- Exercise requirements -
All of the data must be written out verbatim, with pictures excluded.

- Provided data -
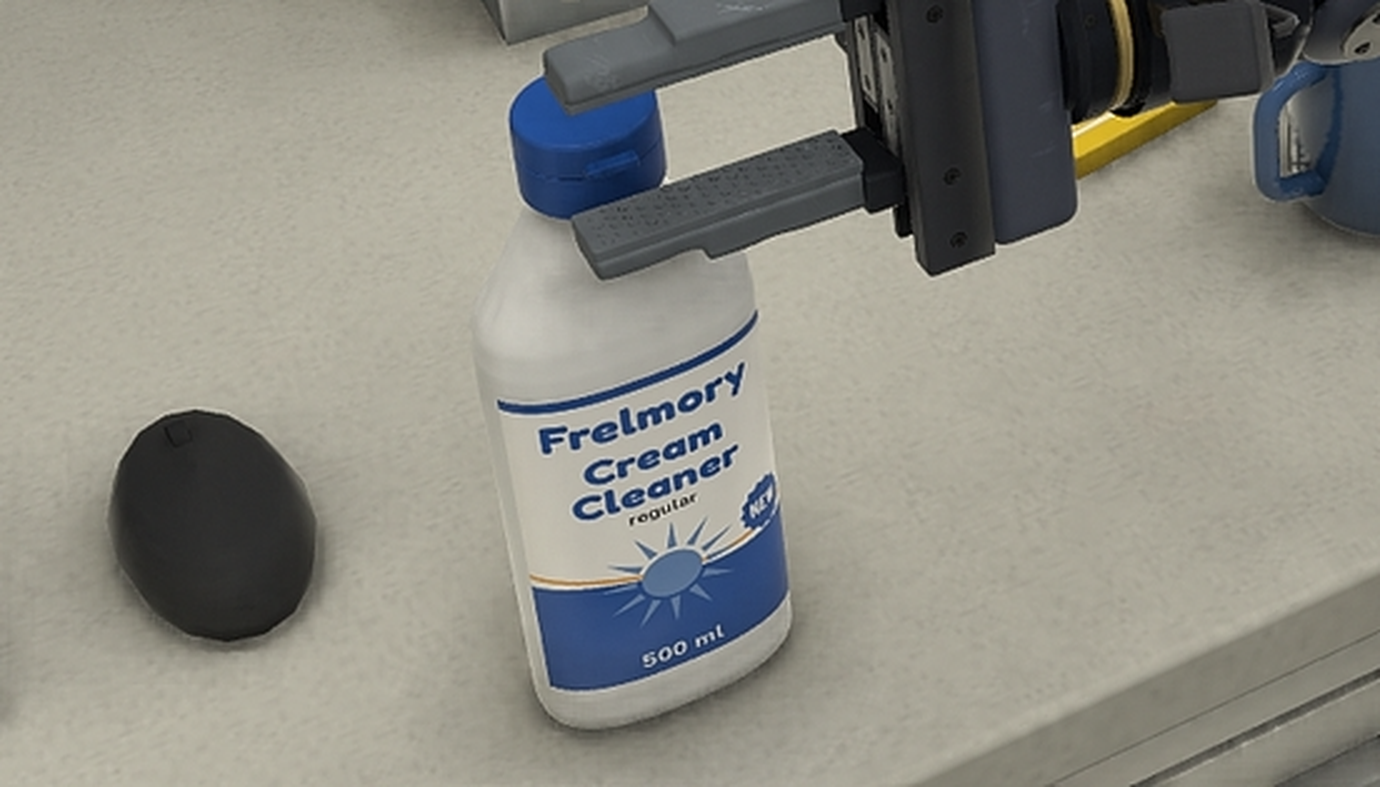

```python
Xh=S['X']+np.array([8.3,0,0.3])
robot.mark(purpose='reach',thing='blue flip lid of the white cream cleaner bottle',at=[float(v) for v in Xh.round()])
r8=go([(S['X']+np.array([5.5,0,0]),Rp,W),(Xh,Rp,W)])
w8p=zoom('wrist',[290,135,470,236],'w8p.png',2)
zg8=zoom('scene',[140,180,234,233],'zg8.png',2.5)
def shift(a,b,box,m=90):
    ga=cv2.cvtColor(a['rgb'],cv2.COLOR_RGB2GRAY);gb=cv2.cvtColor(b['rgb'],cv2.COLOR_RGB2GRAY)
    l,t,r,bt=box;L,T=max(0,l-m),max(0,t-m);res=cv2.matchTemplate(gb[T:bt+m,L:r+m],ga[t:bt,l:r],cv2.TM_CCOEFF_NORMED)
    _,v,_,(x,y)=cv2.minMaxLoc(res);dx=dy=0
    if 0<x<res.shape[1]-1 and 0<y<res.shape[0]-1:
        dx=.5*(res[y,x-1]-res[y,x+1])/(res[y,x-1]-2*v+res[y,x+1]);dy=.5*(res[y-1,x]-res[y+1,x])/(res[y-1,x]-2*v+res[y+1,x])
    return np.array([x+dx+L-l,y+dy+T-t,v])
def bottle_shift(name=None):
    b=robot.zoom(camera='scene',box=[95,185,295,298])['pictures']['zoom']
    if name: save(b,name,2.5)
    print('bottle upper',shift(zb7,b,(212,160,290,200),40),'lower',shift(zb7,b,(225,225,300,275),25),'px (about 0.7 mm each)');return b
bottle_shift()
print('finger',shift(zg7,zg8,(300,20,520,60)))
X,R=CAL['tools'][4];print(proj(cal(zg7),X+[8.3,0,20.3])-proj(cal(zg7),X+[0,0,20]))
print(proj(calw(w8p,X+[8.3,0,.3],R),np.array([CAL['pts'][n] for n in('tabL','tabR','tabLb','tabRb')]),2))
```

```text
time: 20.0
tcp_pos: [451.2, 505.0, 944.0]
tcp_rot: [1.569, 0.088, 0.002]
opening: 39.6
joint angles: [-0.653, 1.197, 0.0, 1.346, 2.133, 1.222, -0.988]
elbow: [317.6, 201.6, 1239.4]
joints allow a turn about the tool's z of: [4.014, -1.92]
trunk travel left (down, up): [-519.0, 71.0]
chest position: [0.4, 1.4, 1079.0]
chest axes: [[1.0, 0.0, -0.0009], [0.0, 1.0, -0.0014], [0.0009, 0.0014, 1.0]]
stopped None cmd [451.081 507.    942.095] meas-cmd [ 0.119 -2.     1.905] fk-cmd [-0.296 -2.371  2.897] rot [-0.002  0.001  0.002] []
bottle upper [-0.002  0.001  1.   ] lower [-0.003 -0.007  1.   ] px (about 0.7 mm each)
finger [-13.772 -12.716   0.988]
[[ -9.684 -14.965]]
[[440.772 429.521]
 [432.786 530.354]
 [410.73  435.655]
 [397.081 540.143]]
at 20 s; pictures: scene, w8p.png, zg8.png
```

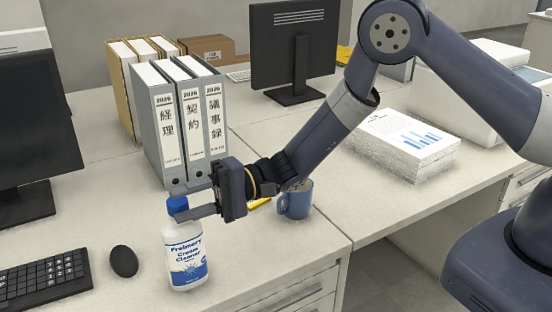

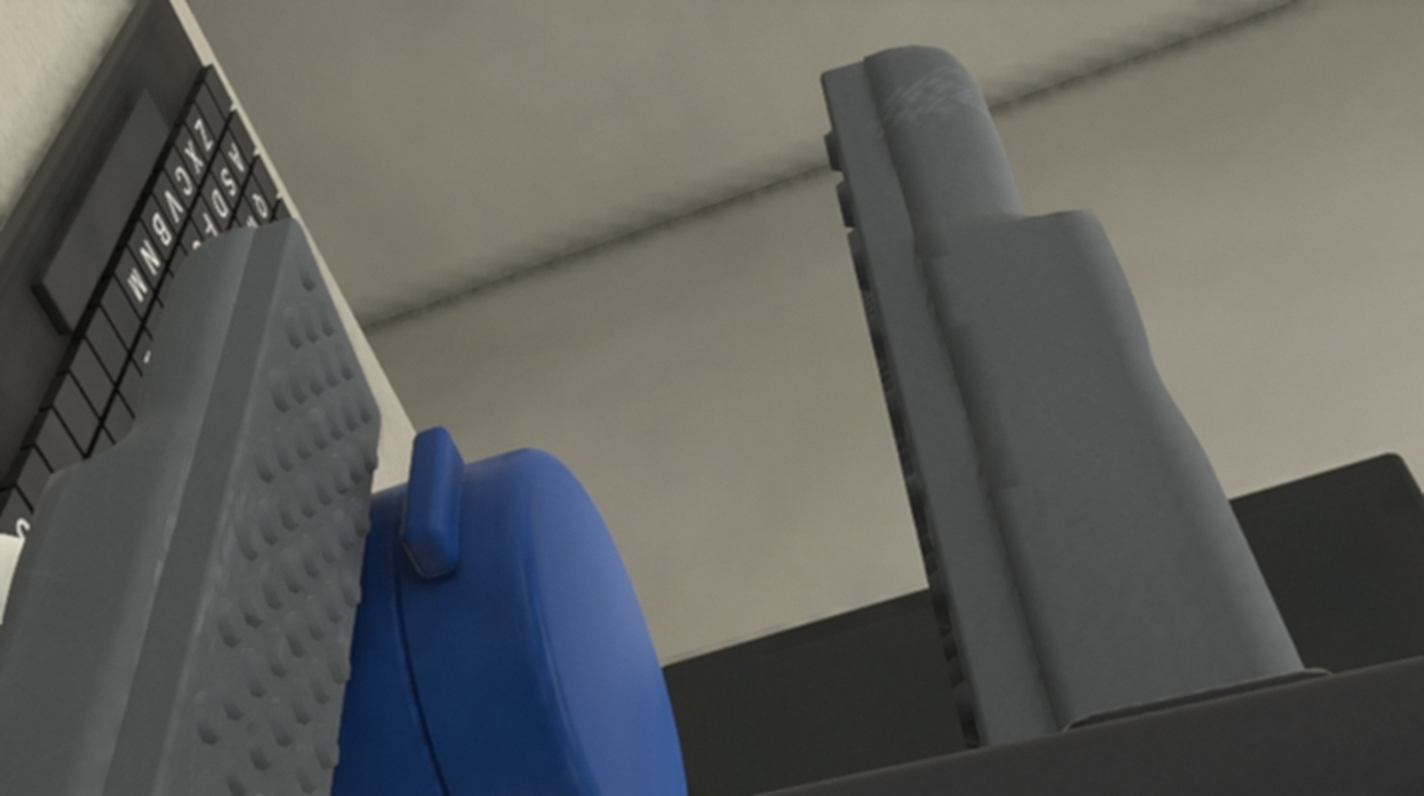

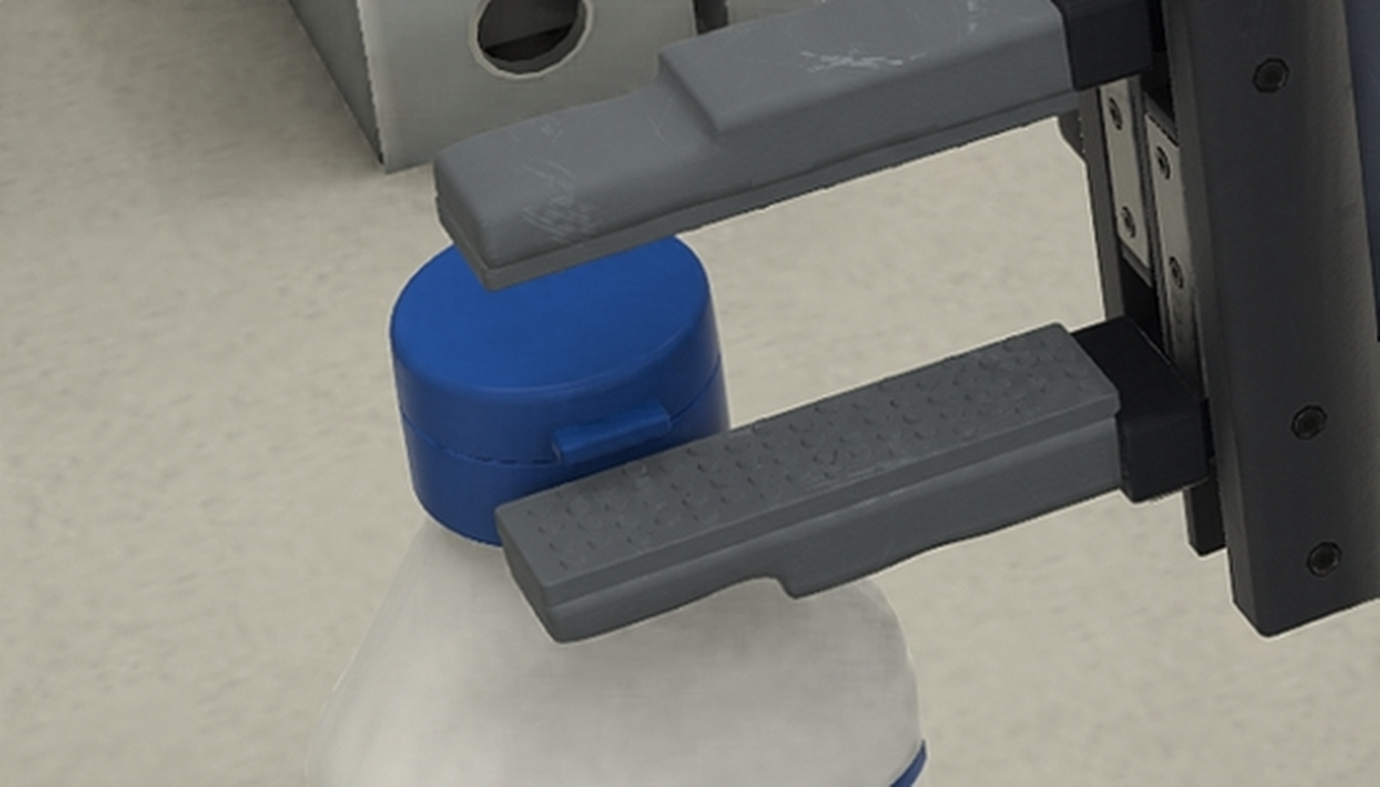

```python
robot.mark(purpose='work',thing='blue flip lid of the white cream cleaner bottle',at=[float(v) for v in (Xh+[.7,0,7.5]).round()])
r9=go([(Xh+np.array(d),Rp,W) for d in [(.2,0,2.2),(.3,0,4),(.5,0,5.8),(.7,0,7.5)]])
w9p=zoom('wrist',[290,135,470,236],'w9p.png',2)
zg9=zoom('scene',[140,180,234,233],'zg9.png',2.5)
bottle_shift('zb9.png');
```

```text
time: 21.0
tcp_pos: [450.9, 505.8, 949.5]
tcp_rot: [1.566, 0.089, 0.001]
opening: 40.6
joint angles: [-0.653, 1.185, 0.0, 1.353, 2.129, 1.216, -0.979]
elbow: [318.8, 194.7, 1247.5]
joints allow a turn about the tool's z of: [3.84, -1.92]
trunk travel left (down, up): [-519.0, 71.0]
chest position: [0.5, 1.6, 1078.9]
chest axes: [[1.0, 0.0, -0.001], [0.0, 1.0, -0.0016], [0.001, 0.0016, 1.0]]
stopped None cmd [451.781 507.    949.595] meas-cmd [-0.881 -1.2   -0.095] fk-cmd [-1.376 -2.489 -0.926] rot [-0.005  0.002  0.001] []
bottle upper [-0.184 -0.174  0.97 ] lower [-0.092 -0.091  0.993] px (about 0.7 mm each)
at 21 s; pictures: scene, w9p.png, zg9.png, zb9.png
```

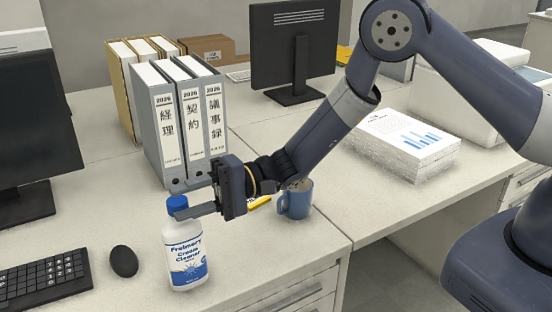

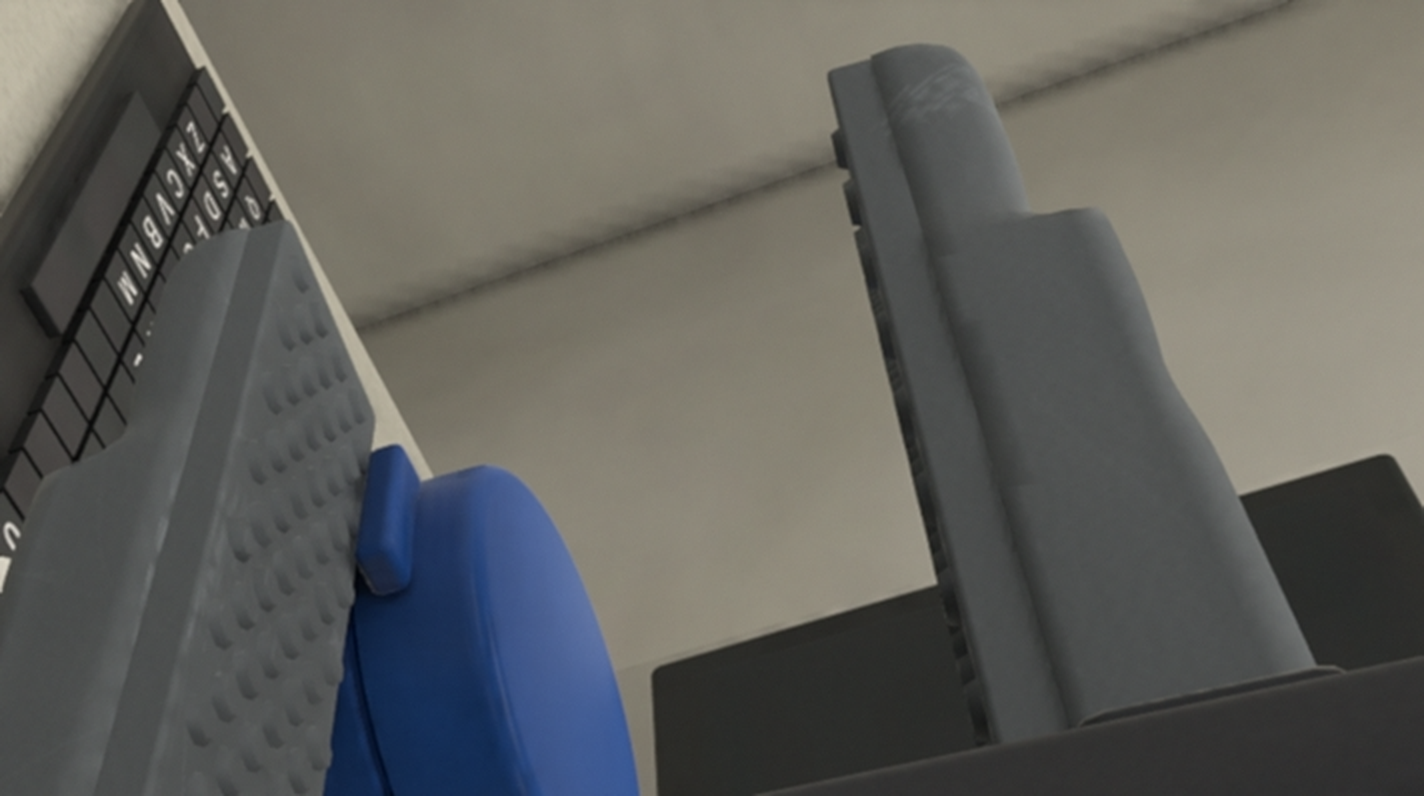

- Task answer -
```python
Xh=S['X']+np.array([8.3,0,0.3])
robot.mark(purpose='reach',thing='blue flip lid of the white cream cleaner bottle',at=[float(v) for v in Xh.round()])
r8=go([(S['X']+np.array([5.5,0,0]),Rp,W),(Xh,Rp,W)])
w8p=zoom('wrist',[290,135,470,236],'w8p.png',2)
zg8=zoom('scene',[140,180,234,233],'zg8.png',2.5)
def shift(a,b,box,m=90):
    ga=cv2.cvtColor(a['rgb'],cv2.COLOR_RGB2GRAY);gb=cv2.cvtColor(b['rgb'],cv2.COLOR_RGB2GRAY)
    l,t,r,bt=box;L,T=max(0,l-m),max(0,t-m);res=cv2.matchTemplate(gb[T:bt+m,L:r+m],ga[t:bt,l:r],cv2.TM_CCOEFF_NORMED)
    _,v,_,(x,y)=cv2.minMaxLoc(res);dx=dy=0
    if 0<x<res.shape[1]-1 and 0<y<res.shape[0]-1:
        dx=.5*(res[y,x-1]-res[y,x+1])/(res[y,x-1]-2*v+res[y,x+1]);dy=.5*(res[y-1,x]-res[y+1,x])/(res[y-1,x]-2*v+res[y+1,x])
    return np.array([x+dx+L-l,y+dy+T-t,v])
def bottle_shift(name=None):
    b=robot.zoom(camera='scene',box=[95,185,295,298])['pictures']['zoom']
    if name: save(b,name,2.5)
    print('bottle upper',shift(zb7,b,(212,160,290,200),40),'lower',shift(zb7,b,(225,225,300,275),25),'px (about 0.7 mm each)');return b
bottle_shift()
print('finger',shift(zg7,zg8,(300,20,520,60)))
X,R=CAL['tools'][4];print(proj(cal(zg7),X+[8.3,0,20.3])-proj(cal(zg7),X+[0,0,20]))
print(proj(calw(w8p,X+[8.3,0,.3],R),np.array([CAL['pts'][n] for n in('tabL','tabR','tabLb','tabRb')]),2))
```

```text
time: 20.0
tcp_pos: [451.2, 505.0, 944.0]
tcp_rot: [1.569, 0.088, 0.002]
opening: 39.6
joint angles: [-0.653, 1.197, 0.0, 1.346, 2.133, 1.222, -0.988]
elbow: [317.6, 201.6, 1239.4]
joints allow a turn about the tool's z of: [4.014, -1.92]
trunk travel left (down, up): [-519.0, 71.0]
chest position: [0.4, 1.4, 1079.0]
chest axes: [[1.0, 0.0, -0.0009], [0.0, 1.0, -0.0014], [0.0009, 0.0014, 1.0]]
stopped None cmd [451.081 507.    942.095] meas-cmd [ 0.119 -2.     1.905] fk-cmd [-0.296 -2.371  2.897] rot [-0.002  0.001  0.002] []
bottle upper [-0.002  0.001  1.   ] lower [-0.003 -0.007  1.   ] px (about 0.7 mm each)
finger [-13.772 -12.716   0.988]
[[ -9.684 -14.965]]
[[440.772 429.521]
 [432.786 530.354]
 [410.73  435.655]
 [397.081 540.143]]
at 20 s; pictures: scene, w8p.png, zg8.png
```




```python
robot.mark(purpose='work',thing='blue flip lid of the white cream cleaner bottle',at=[float(v) for v in (Xh+[.7,0,7.5]).round()])
r9=go([(Xh+np.array(d),Rp,W) for d in [(.2,0,2.2),(.3,0,4),(.5,0,5.8),(.7,0,7.5)]])
w9p=zoom('wrist',[290,135,470,236],'w9p.png',2)
zg9=zoom('scene',[140,180,234,233],'zg9.png',2.5)
bottle_shift('zb9.png');
```

```text
time: 21.0
tcp_pos: [450.9, 505.8, 949.5]
tcp_rot: [1.566, 0.089, 0.001]
opening: 40.6
joint angles: [-0.653, 1.185, 0.0, 1.353, 2.129, 1.216, -0.979]
elbow: [318.8, 194.7, 1247.5]
joints allow a turn about the tool's z of: [3.84, -1.92]
trunk travel left (down, up): [-519.0, 71.0]
chest position: [0.5, 1.6, 1078.9]
chest axes: [[1.0, 0.0, -0.001], [0.0, 1.0, -0.0016], [0.001, 0.0016, 1.0]]
stopped None cmd [451.781 507.    949.595] meas-cmd [-0.881 -1.2   -0.095] fk-cmd [-1.376 -2.489 -0.926] rot [-0.005  0.002  0.001] []
bottle upper [-0.184 -0.174  0.97 ] lower [-0.092 -0.091  0.993] px (about 0.7 mm each)
at 21 s; pictures: scene, w9p.png, zg9.png, zb9.png
```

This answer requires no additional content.